Russia has always relied on its vast depth as a defense against invasion, trading space for time. Alexander I famously ignored Napoleon’s sack of Moscow, biding his time until the sheer size of Russia defeated the emperor of France. ‘General Winter’ and ‘General Mud’ decisively defeated German logistics in the Great Patriotic War. Now the script has been flipped.
Since 1942, the Russian operational formula has been overwhelming numbers, backed by massed artillery, made possible by huge motorized support columns, to brute-force their way through resistance. Defenders perform best against this doctrine by maximizing the damage they inflict on Russian forces. So far, Ukraine has done a stellar job of putting those lessons to work. Russian losses are very high and still climbing.
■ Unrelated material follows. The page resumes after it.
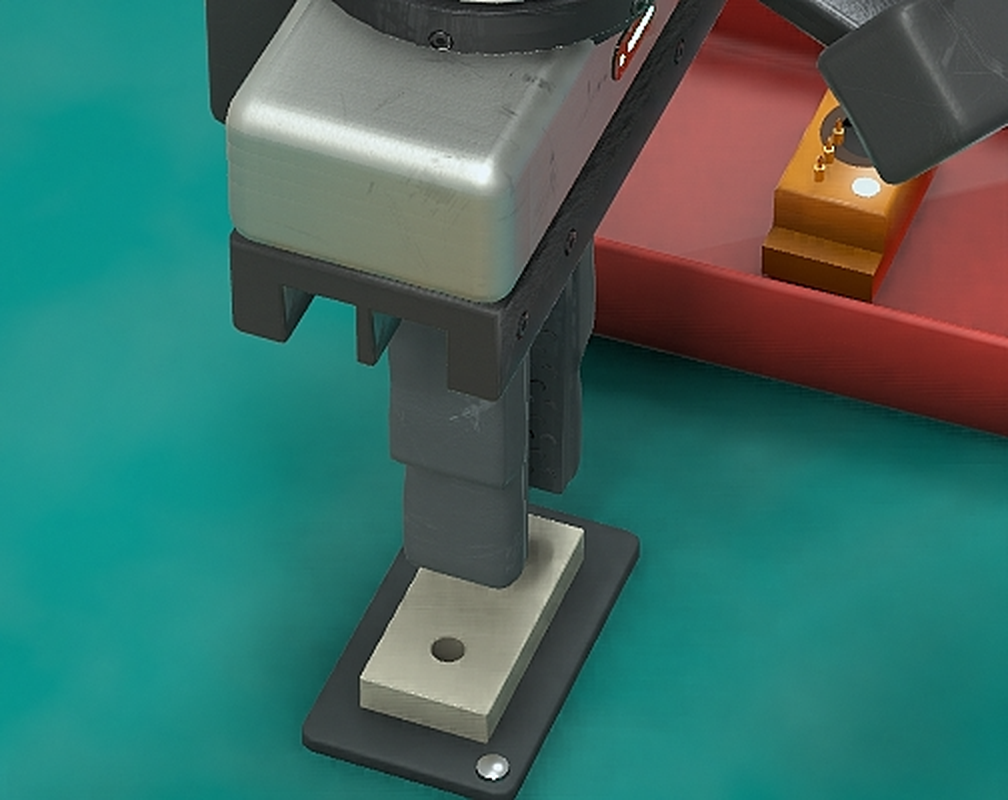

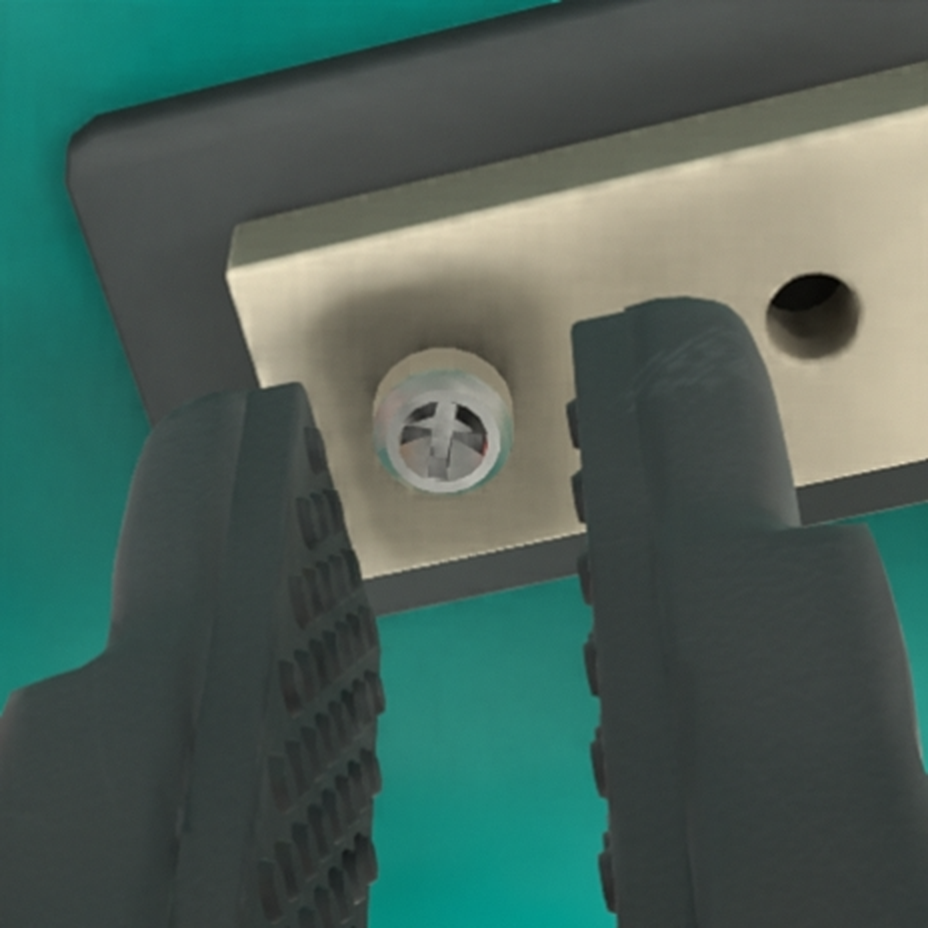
In time, it may become clear that Ukraine has already passed the crisis point — which, to be clear, does not necessarily mean we are close to the end of this. Russia’s army could break this week, or the next, but then again Russia might go through a few armies before it’s all over. Putin has not ordered a national mobilization yet. Yet. Pundits note that Vladimir Putin has not committed his entire strength to battle (he may not be able to, given his shoddy logistics, but never mind). Ukraine is not committing everything they have, either.
We were told that Ukraine might survive if they could last ten days, and they have, and clearly their plan now is to simply outlast Putin. By giving up space, they may have already bought themselves enough time.